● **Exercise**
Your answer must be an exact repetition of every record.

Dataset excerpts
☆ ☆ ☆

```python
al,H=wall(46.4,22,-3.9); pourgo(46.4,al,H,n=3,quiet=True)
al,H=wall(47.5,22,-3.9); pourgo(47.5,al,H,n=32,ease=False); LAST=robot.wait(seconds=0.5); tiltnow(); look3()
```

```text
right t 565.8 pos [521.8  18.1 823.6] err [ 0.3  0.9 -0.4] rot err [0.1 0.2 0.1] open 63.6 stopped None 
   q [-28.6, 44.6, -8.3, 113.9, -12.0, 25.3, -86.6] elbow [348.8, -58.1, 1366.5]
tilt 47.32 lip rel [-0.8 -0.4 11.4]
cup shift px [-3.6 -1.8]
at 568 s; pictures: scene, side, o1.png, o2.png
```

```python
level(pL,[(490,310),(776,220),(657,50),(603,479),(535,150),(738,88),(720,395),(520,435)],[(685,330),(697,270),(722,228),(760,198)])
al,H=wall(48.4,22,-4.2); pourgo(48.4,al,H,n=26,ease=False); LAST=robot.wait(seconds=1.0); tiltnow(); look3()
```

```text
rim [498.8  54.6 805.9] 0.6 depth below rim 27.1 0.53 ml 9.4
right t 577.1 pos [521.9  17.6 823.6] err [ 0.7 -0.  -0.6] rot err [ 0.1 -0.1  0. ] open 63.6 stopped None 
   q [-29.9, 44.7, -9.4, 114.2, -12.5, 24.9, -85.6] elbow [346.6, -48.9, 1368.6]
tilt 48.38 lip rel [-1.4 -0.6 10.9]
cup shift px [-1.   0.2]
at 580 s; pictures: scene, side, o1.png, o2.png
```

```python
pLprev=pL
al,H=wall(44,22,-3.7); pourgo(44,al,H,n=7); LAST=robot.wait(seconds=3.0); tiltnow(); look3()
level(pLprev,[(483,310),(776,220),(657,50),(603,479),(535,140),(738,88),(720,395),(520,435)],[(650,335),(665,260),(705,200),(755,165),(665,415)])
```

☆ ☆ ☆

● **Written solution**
```python
al,H=wall(46.4,22,-3.9); pourgo(46.4,al,H,n=3,quiet=True)
al,H=wall(47.5,22,-3.9); pourgo(47.5,al,H,n=32,ease=False); LAST=robot.wait(seconds=0.5); tiltnow(); look3()
```

```text
right t 565.8 pos [521.8  18.1 823.6] err [ 0.3  0.9 -0.4] rot err [0.1 0.2 0.1] open 63.6 stopped None 
   q [-28.6, 44.6, -8.3, 113.9, -12.0, 25.3, -86.6] elbow [348.8, -58.1, 1366.5]
tilt 47.32 lip rel [-0.8 -0.4 11.4]
cup shift px [-3.6 -1.8]
at 568 s; pictures: scene, side, o1.png, o2.png
```

```python
level(pL,[(490,310),(776,220),(657,50),(603,479),(535,150),(738,88),(720,395),(520,435)],[(685,330),(697,270),(722,228),(760,198)])
al,H=wall(48.4,22,-4.2); pourgo(48.4,al,H,n=26,ease=False); LAST=robot.wait(seconds=1.0); tiltnow(); look3()
```

```text
rim [498.8  54.6 805.9] 0.6 depth below rim 27.1 0.53 ml 9.4
right t 577.1 pos [521.9  17.6 823.6] err [ 0.7 -0.  -0.6] rot err [ 0.1 -0.1  0. ] open 63.6 stopped None 
   q [-29.9, 44.7, -9.4, 114.2, -12.5, 24.9, -85.6] elbow [346.6, -48.9, 1368.6]
tilt 48.38 lip rel [-1.4 -0.6 10.9]
cup shift px [-1.   0.2]
at 580 s; pictures: scene, side, o1.png, o2.png
```

```python
pLprev=pL
al,H=wall(44,22,-3.7); pourgo(44,al,H,n=7); LAST=robot.wait(seconds=3.0); tiltnow(); look3()
level(pLprev,[(483,310),(776,220),(657,50),(603,479),(535,140),(738,88),(720,395),(520,435)],[(650,335),(665,260),(705,200),(755,165),(665,415)])
```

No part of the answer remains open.